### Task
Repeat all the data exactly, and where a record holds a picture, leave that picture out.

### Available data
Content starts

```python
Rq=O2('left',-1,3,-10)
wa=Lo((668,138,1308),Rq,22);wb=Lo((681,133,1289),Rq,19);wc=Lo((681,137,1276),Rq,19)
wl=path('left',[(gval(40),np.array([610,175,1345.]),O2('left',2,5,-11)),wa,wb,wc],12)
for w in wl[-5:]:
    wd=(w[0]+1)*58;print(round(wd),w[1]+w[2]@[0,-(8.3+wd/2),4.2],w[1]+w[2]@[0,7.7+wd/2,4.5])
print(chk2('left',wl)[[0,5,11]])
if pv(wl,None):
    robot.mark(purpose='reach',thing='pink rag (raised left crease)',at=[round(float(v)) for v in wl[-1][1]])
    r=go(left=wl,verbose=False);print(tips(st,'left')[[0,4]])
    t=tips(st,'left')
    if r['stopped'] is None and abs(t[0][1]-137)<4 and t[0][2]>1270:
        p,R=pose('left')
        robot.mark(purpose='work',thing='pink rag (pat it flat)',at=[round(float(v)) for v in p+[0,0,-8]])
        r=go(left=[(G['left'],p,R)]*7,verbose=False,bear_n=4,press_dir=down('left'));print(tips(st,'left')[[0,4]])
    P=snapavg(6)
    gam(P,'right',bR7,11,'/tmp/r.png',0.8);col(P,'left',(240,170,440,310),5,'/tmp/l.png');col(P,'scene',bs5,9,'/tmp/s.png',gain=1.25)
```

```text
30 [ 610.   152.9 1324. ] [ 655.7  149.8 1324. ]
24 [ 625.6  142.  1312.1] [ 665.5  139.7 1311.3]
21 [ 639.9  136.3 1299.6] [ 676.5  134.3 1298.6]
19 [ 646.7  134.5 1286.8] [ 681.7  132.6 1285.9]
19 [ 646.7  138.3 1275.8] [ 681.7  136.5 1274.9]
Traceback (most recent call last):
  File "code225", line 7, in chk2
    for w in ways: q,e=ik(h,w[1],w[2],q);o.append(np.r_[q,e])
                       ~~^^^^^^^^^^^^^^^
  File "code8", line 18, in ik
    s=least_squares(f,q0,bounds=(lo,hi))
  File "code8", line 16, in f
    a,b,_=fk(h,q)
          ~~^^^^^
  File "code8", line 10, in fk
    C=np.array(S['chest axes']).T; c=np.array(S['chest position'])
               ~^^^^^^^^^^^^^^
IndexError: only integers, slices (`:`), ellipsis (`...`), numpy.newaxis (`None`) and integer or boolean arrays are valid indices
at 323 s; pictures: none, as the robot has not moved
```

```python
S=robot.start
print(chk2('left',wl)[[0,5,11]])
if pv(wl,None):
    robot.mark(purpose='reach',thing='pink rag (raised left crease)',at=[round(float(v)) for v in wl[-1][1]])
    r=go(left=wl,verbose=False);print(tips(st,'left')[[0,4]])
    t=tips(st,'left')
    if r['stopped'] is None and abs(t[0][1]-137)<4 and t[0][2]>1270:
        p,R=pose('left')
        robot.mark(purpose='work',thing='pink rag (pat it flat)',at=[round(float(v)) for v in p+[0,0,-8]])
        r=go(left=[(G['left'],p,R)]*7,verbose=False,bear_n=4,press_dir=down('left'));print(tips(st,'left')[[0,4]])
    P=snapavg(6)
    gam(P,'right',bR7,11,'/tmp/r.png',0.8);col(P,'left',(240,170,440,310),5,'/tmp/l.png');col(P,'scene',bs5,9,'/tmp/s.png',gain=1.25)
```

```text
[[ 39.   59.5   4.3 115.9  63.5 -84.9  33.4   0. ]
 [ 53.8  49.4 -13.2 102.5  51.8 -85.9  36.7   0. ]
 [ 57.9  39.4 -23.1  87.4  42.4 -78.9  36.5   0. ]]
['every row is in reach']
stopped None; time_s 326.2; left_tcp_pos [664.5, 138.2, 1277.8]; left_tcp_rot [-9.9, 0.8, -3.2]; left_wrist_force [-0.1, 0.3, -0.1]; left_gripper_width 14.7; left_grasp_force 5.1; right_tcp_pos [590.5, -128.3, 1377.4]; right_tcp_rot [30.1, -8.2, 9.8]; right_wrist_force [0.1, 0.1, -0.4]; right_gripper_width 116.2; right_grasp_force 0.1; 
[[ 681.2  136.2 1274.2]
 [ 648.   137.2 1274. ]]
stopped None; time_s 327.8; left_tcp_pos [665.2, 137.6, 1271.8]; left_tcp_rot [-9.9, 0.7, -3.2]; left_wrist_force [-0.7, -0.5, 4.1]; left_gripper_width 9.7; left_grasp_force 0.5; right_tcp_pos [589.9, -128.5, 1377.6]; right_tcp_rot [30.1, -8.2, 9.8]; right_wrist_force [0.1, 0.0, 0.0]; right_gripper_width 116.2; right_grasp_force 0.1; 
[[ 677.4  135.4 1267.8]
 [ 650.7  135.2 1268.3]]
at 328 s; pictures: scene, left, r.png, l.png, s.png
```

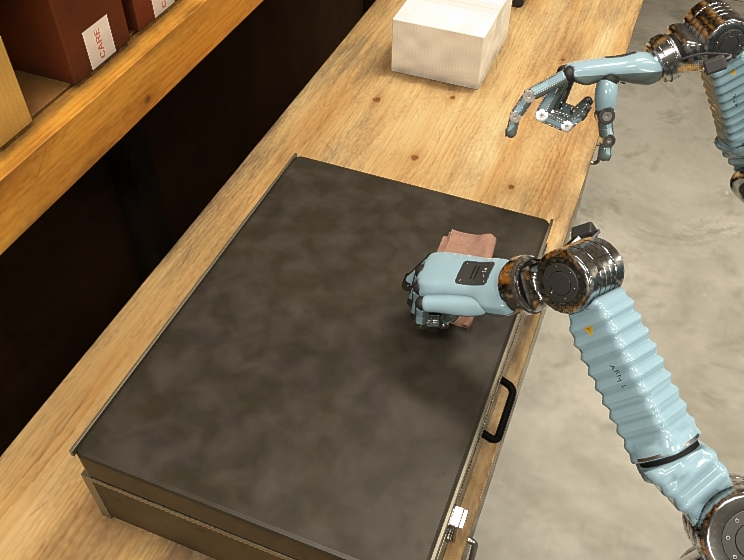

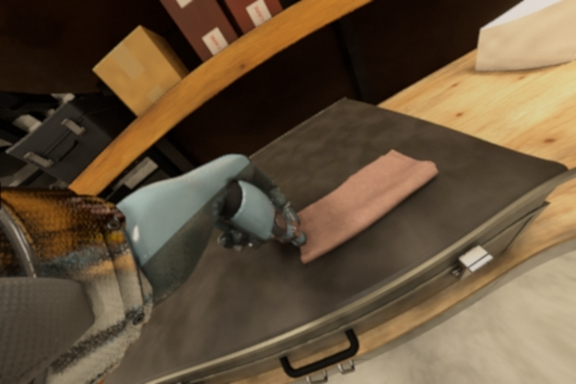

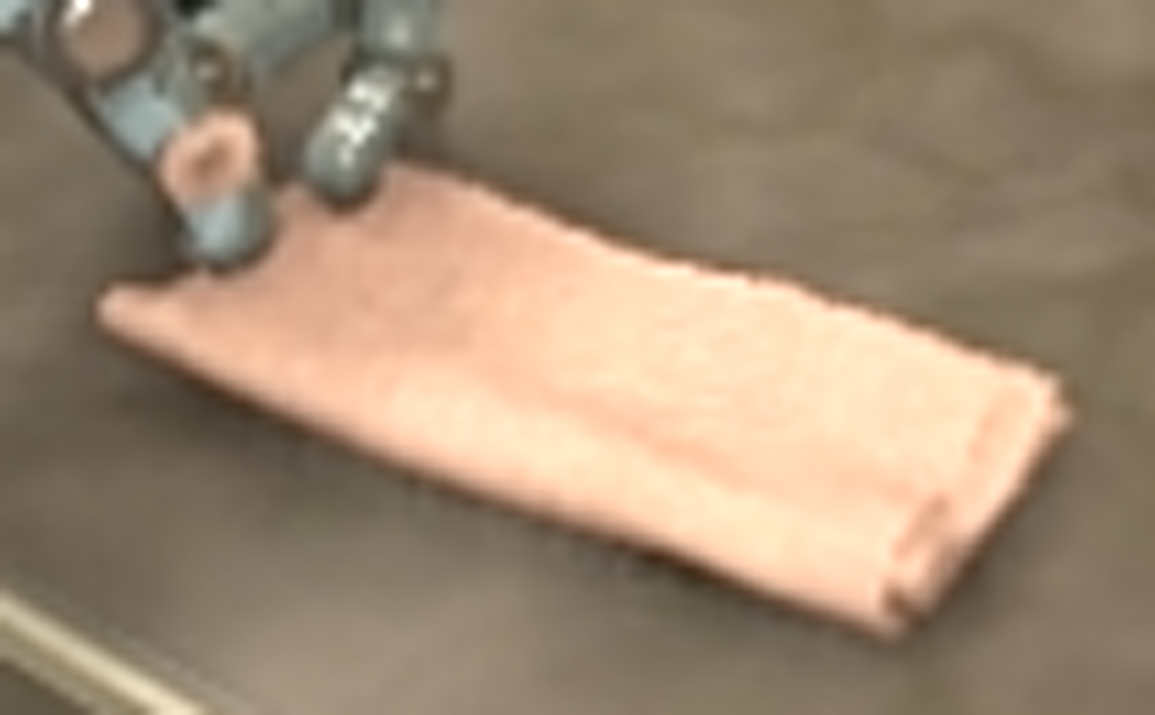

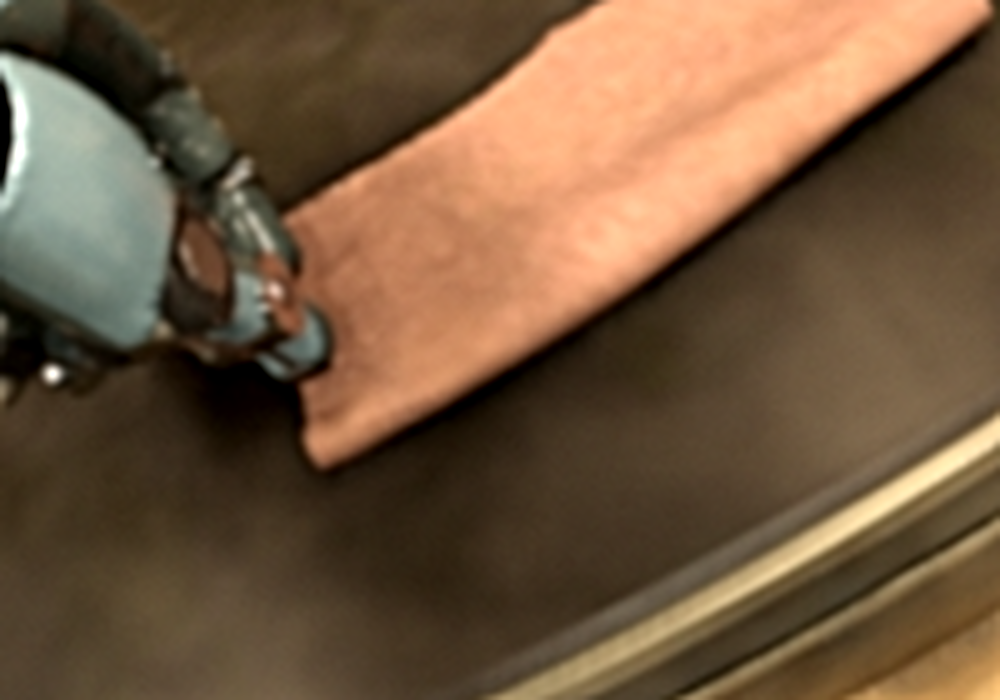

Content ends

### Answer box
```python
Rq=O2('left',-1,3,-10)
wa=Lo((668,138,1308),Rq,22);wb=Lo((681,133,1289),Rq,19);wc=Lo((681,137,1276),Rq,19)
wl=path('left',[(gval(40),np.array([610,175,1345.]),O2('left',2,5,-11)),wa,wb,wc],12)
for w in wl[-5:]:
    wd=(w[0]+1)*58;print(round(wd),w[1]+w[2]@[0,-(8.3+wd/2),4.2],w[1]+w[2]@[0,7.7+wd/2,4.5])
print(chk2('left',wl)[[0,5,11]])
if pv(wl,None):
    robot.mark(purpose='reach',thing='pink rag (raised left crease)',at=[round(float(v)) for v in wl[-1][1]])
    r=go(left=wl,verbose=False);print(tips(st,'left')[[0,4]])
    t=tips(st,'left')
    if r['stopped'] is None and abs(t[0][1]-137)<4 and t[0][2]>1270:
        p,R=pose('left')
        robot.mark(purpose='work',thing='pink rag (pat it flat)',at=[round(float(v)) for v in p+[0,0,-8]])
        r=go(left=[(G['left'],p,R)]*7,verbose=False,bear_n=4,press_dir=down('left'));print(tips(st,'left')[[0,4]])
    P=snapavg(6)
    gam(P,'right',bR7,11,'/tmp/r.png',0.8);col(P,'left',(240,170,440,310),5,'/tmp/l.png');col(P,'scene',bs5,9,'/tmp/s.png',gain=1.25)
```

```text
30 [ 610.   152.9 1324. ] [ 655.7  149.8 1324. ]
24 [ 625.6  142.  1312.1] [ 665.5  139.7 1311.3]
21 [ 639.9  136.3 1299.6] [ 676.5  134.3 1298.6]
19 [ 646.7  134.5 1286.8] [ 681.7  132.6 1285.9]
19 [ 646.7  138.3 1275.8] [ 681.7  136.5 1274.9]
Traceback (most recent call last):
  File "code225", line 7, in chk2
    for w in ways: q,e=ik(h,w[1],w[2],q);o.append(np.r_[q,e])
                       ~~^^^^^^^^^^^^^^^
  File "code8", line 18, in ik
    s=least_squares(f,q0,bounds=(lo,hi))
  File "code8", line 16, in f
    a,b,_=fk(h,q)
          ~~^^^^^
  File "code8", line 10, in fk
    C=np.array(S['chest axes']).T; c=np.array(S['chest position'])
               ~^^^^^^^^^^^^^^
IndexError: only integers, slices (`:`), ellipsis (`...`), numpy.newaxis (`None`) and integer or boolean arrays are valid indices
at 323 s; pictures: none, as the robot has not moved
```

```python
S=robot.start
print(chk2('left',wl)[[0,5,11]])
if pv(wl,None):
    robot.mark(purpose='reach',thing='pink rag (raised left crease)',at=[round(float(v)) for v in wl[-1][1]])
    r=go(left=wl,verbose=False);print(tips(st,'left')[[0,4]])
    t=tips(st,'left')
    if r['stopped'] is None and abs(t[0][1]-137)<4 and t[0][2]>1270:
        p,R=pose('left')
        robot.mark(purpose='work',thing='pink rag (pat it flat)',at=[round(float(v)) for v in p+[0,0,-8]])
        r=go(left=[(G['left'],p,R)]*7,verbose=False,bear_n=4,press_dir=down('left'));print(tips(st,'left')[[0,4]])
    P=snapavg(6)
    gam(P,'right',bR7,11,'/tmp/r.png',0.8);col(P,'left',(240,170,440,310),5,'/tmp/l.png');col(P,'scene',bs5,9,'/tmp/s.png',gain=1.25)
```

```text
[[ 39.   59.5   4.3 115.9  63.5 -84.9  33.4   0. ]
 [ 53.8  49.4 -13.2 102.5  51.8 -85.9  36.7   0. ]
 [ 57.9  39.4 -23.1  87.4  42.4 -78.9  36.5   0. ]]
['every row is in reach']
stopped None; time_s 326.2; left_tcp_pos [664.5, 138.2, 1277.8]; left_tcp_rot [-9.9, 0.8, -3.2]; left_wrist_force [-0.1, 0.3, -0.1]; left_gripper_width 14.7; left_grasp_force 5.1; right_tcp_pos [590.5, -128.3, 1377.4]; right_tcp_rot [30.1, -8.2, 9.8]; right_wrist_force [0.1, 0.1, -0.4]; right_gripper_width 116.2; right_grasp_force 0.1; 
[[ 681.2  136.2 1274.2]
 [ 648.   137.2 1274. ]]
stopped None; time_s 327.8; left_tcp_pos [665.2, 137.6, 1271.8]; left_tcp_rot [-9.9, 0.7, -3.2]; left_wrist_force [-0.7, -0.5, 4.1]; left_gripper_width 9.7; left_grasp_force 0.5; right_tcp_pos [589.9, -128.5, 1377.6]; right_tcp_rot [30.1, -8.2, 9.8]; right_wrist_force [0.1, 0.0, 0.0]; right_gripper_width 116.2; right_grasp_force 0.1; 
[[ 677.4  135.4 1267.8]
 [ 650.7  135.2 1268.3]]
at 328 s; pictures: scene, left, r.png, l.png, s.png
```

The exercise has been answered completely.